I wish to know what things to buy to fix things that wont appear broken to ensure the car runs or increase my chances of the car running proper. My wifes sisters man is a mechanic so I will have all the free labor for putting in the parts that need done. One porsche has caught my eye but the ac dont work on it and the seller said he paid some cash to fix a few things but still, I would like to be sure I am running smooth. I cannot f$$king wait to get behind the wheel and kick some ass at the lights. Thanks in advance for your responces and this forum rocks :dance: |
Never accept free labor. Nothing is free.
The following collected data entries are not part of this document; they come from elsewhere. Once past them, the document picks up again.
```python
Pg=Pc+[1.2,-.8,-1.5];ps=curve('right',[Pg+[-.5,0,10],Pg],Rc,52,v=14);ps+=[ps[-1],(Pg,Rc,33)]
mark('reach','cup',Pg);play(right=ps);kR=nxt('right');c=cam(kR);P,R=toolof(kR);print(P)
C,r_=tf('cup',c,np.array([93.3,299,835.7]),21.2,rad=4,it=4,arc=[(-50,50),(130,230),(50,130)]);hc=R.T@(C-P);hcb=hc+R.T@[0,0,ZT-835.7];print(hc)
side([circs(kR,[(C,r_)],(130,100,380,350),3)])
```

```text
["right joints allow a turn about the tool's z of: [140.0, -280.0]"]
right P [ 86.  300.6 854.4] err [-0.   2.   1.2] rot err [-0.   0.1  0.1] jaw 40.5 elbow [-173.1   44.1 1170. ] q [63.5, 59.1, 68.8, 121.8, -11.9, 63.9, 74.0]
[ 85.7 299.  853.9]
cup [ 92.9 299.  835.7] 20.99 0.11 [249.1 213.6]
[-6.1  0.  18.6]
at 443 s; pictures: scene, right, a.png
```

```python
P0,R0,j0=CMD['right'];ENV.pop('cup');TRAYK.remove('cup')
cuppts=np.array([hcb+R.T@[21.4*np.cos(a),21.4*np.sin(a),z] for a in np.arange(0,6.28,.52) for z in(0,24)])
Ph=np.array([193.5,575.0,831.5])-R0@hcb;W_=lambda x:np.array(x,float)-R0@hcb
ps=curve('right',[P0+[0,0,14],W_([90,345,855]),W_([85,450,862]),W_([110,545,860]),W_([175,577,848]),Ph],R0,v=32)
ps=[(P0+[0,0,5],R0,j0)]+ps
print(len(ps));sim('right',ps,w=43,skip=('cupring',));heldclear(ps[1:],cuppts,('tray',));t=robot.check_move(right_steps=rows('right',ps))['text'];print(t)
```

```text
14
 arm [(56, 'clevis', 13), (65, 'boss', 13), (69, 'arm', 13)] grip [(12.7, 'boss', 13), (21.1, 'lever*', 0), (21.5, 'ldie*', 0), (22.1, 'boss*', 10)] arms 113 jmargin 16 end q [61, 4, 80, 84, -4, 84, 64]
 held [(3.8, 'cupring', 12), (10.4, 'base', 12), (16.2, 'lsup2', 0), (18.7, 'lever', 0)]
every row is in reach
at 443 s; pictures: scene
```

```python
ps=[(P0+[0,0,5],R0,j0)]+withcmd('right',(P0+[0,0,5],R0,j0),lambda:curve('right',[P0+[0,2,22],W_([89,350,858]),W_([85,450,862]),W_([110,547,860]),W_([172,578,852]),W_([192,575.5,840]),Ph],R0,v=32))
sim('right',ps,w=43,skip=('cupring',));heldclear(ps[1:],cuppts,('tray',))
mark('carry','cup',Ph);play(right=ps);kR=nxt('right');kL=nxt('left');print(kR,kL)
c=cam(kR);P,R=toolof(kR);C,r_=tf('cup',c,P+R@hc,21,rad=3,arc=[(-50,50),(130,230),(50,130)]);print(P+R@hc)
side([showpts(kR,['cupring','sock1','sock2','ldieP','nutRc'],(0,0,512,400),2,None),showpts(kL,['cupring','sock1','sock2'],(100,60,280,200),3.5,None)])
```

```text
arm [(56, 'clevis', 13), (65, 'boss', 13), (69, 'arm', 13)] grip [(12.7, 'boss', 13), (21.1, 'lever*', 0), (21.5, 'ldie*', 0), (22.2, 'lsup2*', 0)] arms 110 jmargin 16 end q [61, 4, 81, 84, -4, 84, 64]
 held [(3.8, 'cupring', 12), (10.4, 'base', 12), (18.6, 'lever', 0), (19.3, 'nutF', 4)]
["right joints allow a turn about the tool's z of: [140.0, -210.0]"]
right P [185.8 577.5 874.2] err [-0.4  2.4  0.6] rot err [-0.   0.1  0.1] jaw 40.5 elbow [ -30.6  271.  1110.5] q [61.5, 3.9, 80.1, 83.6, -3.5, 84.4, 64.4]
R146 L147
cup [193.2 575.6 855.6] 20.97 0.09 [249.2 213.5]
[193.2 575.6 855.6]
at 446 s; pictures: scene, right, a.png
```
Don't finance a Porsche. Pay cash. |
There is a "Sticky" on the top of the forum page titled:
"Thinking of buying a Boxster? - MUST READ!" I suggest you start there. Here's a link for your convenience: http://986forum.com/forums/general-discussions/14685-thinking-buying-boxster-must-read.html TO p.s. Flavor 987S has a great point. p.p.s. If you think you're gonna kick ass at the stop lights, think again. If that's your goal, go for brute American horsepower. (or a Bimmer). |
Porsches are performance vehicles, not drag racers.
I'm thinking that maybe you're just going after the brand? My advice is that you should do some serious research before buying one so that you know what you're getting into. ;) Seriously...read up for at least a week or two before making a decision. |
I really don't think a Boxster is a good first car. You'll have too much horsepower to begin with, the rear wheel drive is a bit harder to control if you go too fast on a corner than a fwd, and the car parts aren't that cheap to fix, so when you hit something (and you will at least scratch it) it will be very painful for your wallet. I'm with Flavor 987S, I think you'll might get in trouble if you finance it, because repairs maybe harsh.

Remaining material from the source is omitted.